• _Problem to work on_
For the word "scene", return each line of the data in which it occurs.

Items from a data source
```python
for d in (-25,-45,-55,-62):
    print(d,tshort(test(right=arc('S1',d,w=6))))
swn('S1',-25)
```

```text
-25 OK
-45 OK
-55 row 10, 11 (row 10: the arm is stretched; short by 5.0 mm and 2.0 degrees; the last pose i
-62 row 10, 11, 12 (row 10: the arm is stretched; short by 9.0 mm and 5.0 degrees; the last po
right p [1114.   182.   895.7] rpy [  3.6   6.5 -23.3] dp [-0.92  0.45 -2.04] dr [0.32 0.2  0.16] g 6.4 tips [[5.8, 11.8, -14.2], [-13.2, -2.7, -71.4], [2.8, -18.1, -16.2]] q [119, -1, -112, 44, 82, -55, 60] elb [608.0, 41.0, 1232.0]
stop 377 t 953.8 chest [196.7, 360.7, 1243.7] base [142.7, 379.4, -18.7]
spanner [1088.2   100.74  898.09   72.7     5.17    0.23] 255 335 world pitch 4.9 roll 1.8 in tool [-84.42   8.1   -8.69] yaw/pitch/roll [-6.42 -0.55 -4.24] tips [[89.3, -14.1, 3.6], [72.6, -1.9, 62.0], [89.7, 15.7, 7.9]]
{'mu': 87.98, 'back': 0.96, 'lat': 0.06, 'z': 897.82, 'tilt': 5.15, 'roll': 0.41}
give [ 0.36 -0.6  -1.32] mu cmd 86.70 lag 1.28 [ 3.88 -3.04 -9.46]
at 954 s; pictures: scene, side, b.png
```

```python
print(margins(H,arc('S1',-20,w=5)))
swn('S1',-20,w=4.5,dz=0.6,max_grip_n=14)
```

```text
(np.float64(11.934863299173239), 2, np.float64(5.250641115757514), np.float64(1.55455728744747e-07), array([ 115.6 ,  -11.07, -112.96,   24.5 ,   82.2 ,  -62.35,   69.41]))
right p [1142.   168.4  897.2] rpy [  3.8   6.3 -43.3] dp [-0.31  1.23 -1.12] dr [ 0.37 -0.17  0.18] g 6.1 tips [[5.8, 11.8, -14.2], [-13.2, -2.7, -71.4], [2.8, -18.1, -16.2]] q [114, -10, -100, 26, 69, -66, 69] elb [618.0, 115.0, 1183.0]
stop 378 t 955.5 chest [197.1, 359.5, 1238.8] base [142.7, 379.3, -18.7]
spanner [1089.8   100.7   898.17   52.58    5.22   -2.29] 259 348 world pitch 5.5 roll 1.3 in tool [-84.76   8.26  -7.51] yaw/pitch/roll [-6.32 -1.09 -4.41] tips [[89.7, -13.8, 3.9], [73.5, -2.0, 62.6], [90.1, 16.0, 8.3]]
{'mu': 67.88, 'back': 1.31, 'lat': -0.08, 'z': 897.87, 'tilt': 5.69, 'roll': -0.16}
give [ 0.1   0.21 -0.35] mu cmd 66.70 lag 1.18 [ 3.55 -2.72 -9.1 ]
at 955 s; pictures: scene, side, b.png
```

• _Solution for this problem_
at 954 s; pictures: scene, side, b.png
at 955 s; pictures: scene, side, b.png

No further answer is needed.